Respectfully, in the 1950s and 1960s, kids were still allowed to drop out before Algebra in large swaths of the country--my mother has a MUCH worse understanding of conceptual math than my sister and I who were taught in public school gifted programs with conceptual program, and my kids, who have Singapore and Beast Academy are more advanced still.

 

A large part of drop in educational outcomes has to do with people being included in the program who were excluded before, as well as flight of the middle and upper middle classes to private schools in areas where people fled integration (not just the South--all over). This led to public schools serving only or mostly children who were first or second generation educated in some areas, with some children in the United States right now the first to complete a high school education. Previously, these kids would be in "workforce" education thanks to their parents being poor. I truly do not think that the drop in outcomes on average represents a drop in quality of education. It represents a removal of selection bias in the system.

 

Our school system produces children who year after year perform to the standards of Singapore, Finland, Germany, and Hong Kong--because parents have resources. This is the same Common Core they get in the poorest areas of the poorest states. 

 

Politics of testing aside, what worked for us was:

 

Outdoor play and physical play. Concepts through hands-on learning in the fresh air as well as allowing the brain to develop organic concepts of space, time, and motion.

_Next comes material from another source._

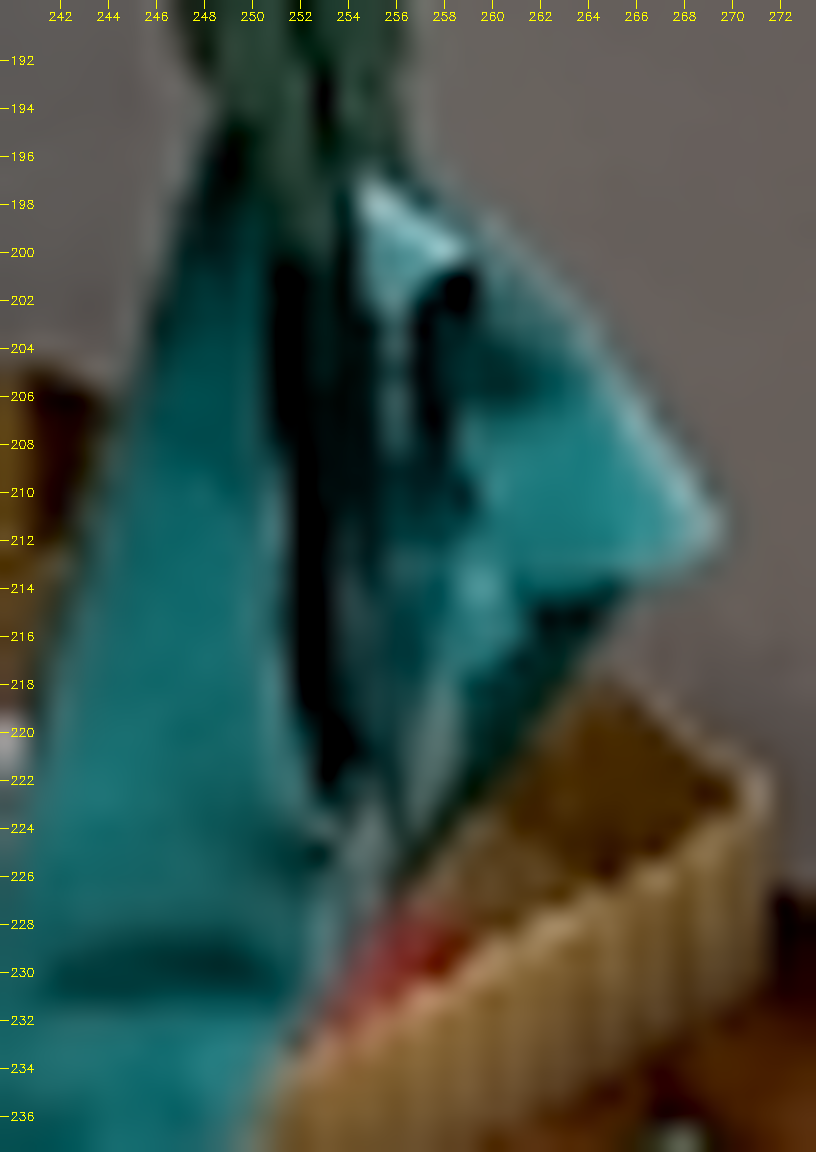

This is the long game. It's not a short-term strategy. It's building the blocks for when it all comes together when a child is 7 or 8 (assuming they are not highly gifted,  in which case it can come earlier, but even then, why not build on the amazing talent even more?)

 

https://www.psychologytoday.com/us/blog/the-athletes-way/201702/motor-skills-movement-and-math-performance-are-intertwined

 

https://www.seattlepi.com/local/opinion/article/Outdoors-the-new-in-place-to-learn-1235365.php

 

https://www.ncbi.nlm.nih.gov/pmc/articles/PMC4884738/

 

I think the #1 thing that has helped my kids, who perform as well on tests and in the classroom as kids who have sat in abacus training for years and years, is outdoor play. Riding a bike. Playing catch. Playing basketball. I don't know how the brain connects numbers and motion, but I am certain that it does and you can see this particularly in studies of programs for dyscalculia. The bigger your world, the greater your understanding of space, patterns, logic, time, and motion are. And those are truly the foundations of math.

 

I have never seen R&S but my feeling is, kids aged 3 - 7 need real-world concept learning. Baking. Running. Cycling. Swinging. Building with Lego. Lots of math talk around that: "Wow, look at how fast you are going! You're covering a lot of distance in a short time!" etc. "How much time did it take you to get one block? Two blocks?" Then that will be more than enough conceptual learning to build on. You don't need it in the workbooks themselves so a program that is focused on algorithms and facts would be a great supplement to the physical development of number sense. "Remember when you went around the block? How many blocks was that? That's the perimeter."

 

You don't need that in the book, so an old-fashioned math-facts and algorithms approach will work just fine.

 

And maybe Ellie that's what people are talking about... if you aren't building that conceptual math vocabulary outside of your math-on-paper program, you definitely need lots of conceptual examples in the book itself. Stories, pictures, etc.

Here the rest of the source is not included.